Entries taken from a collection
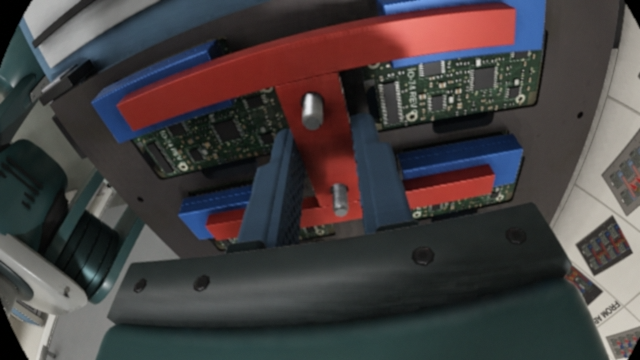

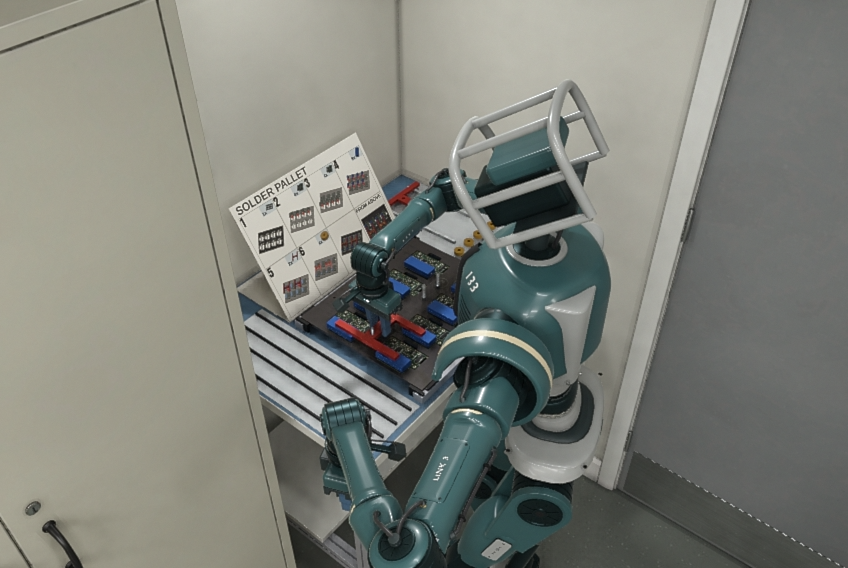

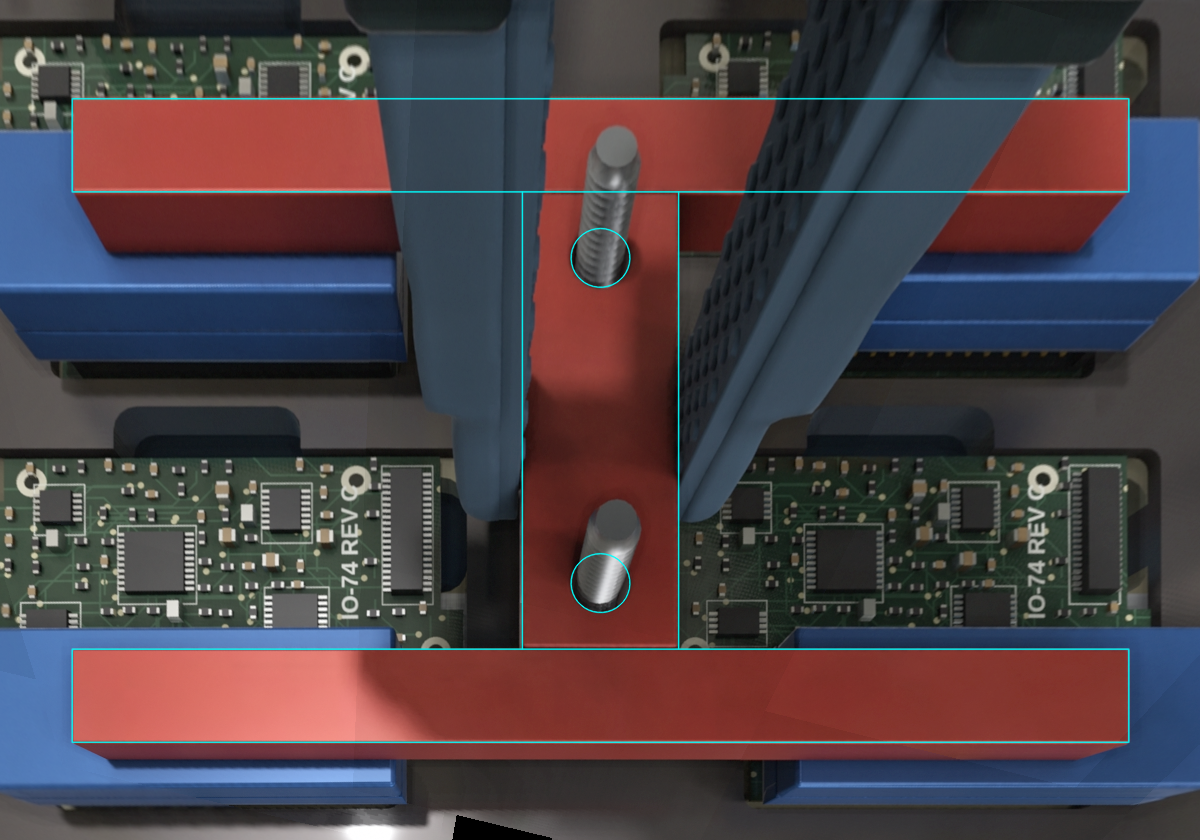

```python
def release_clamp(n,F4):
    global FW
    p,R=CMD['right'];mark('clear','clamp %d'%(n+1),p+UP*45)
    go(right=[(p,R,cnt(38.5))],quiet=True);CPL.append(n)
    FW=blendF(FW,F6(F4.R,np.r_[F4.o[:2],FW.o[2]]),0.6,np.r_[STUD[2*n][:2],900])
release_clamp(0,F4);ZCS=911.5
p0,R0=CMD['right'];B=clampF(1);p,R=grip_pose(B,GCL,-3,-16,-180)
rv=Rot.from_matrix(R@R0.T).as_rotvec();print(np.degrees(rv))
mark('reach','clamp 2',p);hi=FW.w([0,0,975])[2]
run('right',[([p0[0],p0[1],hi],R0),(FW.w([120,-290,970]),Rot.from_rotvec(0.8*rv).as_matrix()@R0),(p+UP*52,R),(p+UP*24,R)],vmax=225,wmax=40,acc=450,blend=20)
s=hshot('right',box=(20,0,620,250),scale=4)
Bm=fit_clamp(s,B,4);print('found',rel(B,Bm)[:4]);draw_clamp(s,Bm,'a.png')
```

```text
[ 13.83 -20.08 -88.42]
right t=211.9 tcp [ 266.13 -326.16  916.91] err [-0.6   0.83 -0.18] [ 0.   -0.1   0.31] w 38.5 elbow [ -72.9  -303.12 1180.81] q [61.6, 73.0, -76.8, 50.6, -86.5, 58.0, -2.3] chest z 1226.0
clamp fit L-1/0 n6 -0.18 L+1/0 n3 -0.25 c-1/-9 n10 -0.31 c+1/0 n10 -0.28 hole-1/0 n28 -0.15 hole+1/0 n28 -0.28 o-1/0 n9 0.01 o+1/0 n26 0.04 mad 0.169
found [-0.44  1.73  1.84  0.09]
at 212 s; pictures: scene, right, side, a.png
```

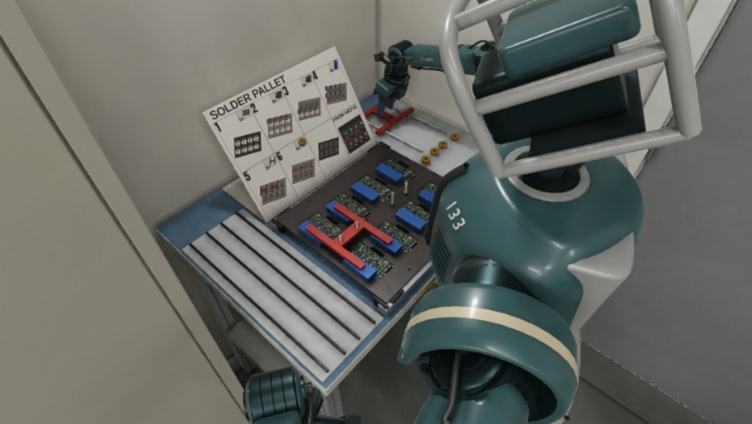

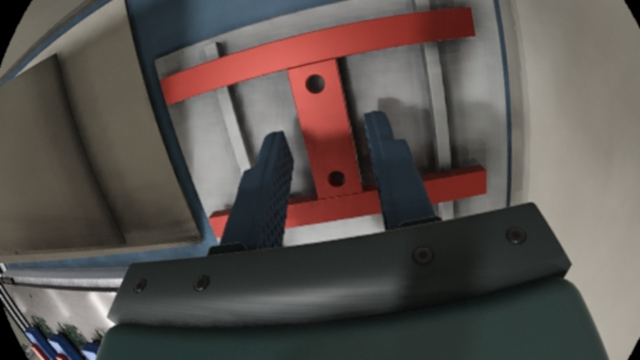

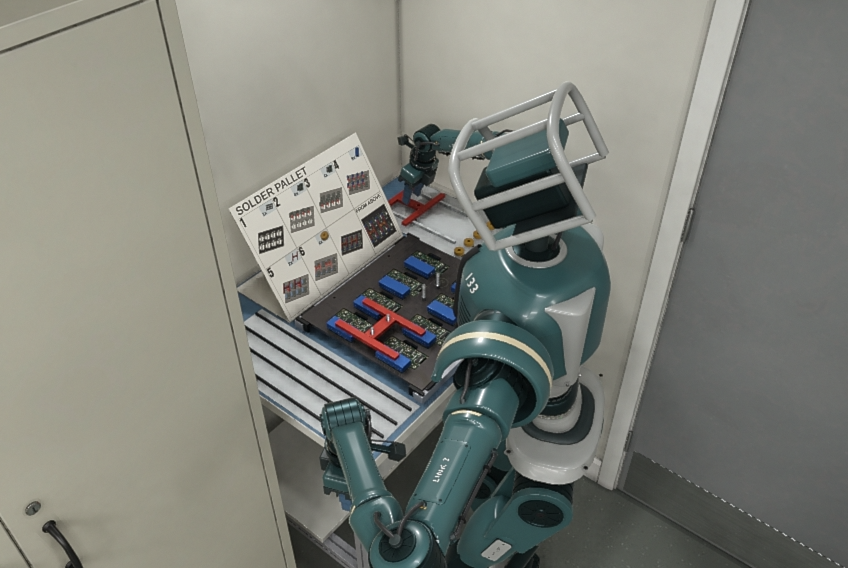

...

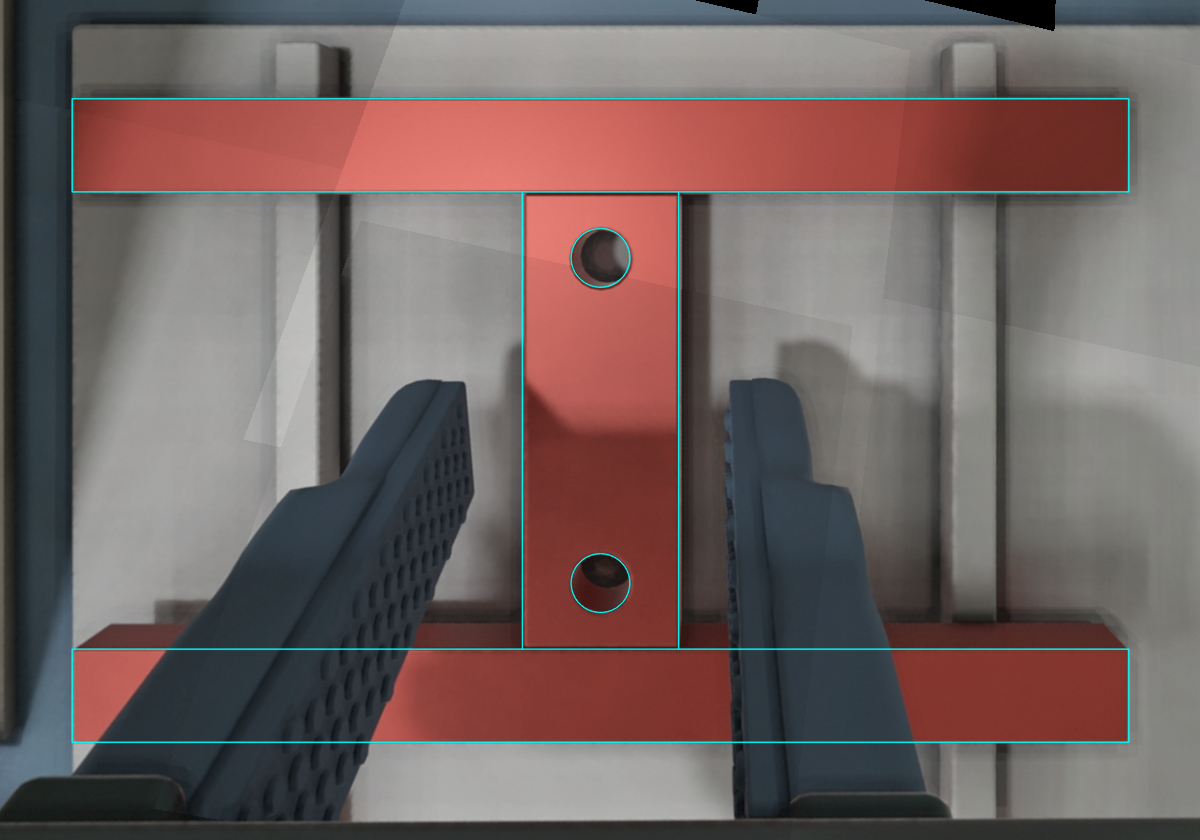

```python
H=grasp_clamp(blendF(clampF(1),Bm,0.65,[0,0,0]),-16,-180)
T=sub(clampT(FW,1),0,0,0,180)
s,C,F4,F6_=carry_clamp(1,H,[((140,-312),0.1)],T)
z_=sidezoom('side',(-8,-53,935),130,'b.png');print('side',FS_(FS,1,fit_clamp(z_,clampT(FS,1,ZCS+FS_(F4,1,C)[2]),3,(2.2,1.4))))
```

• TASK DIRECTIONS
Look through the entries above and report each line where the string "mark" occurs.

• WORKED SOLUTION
    p,R=CMD['right'];mark('clear','clamp %d'%(n+1),p+UP*45)
mark('reach','clamp 2',p);hi=FW.w([0,0,975])[2]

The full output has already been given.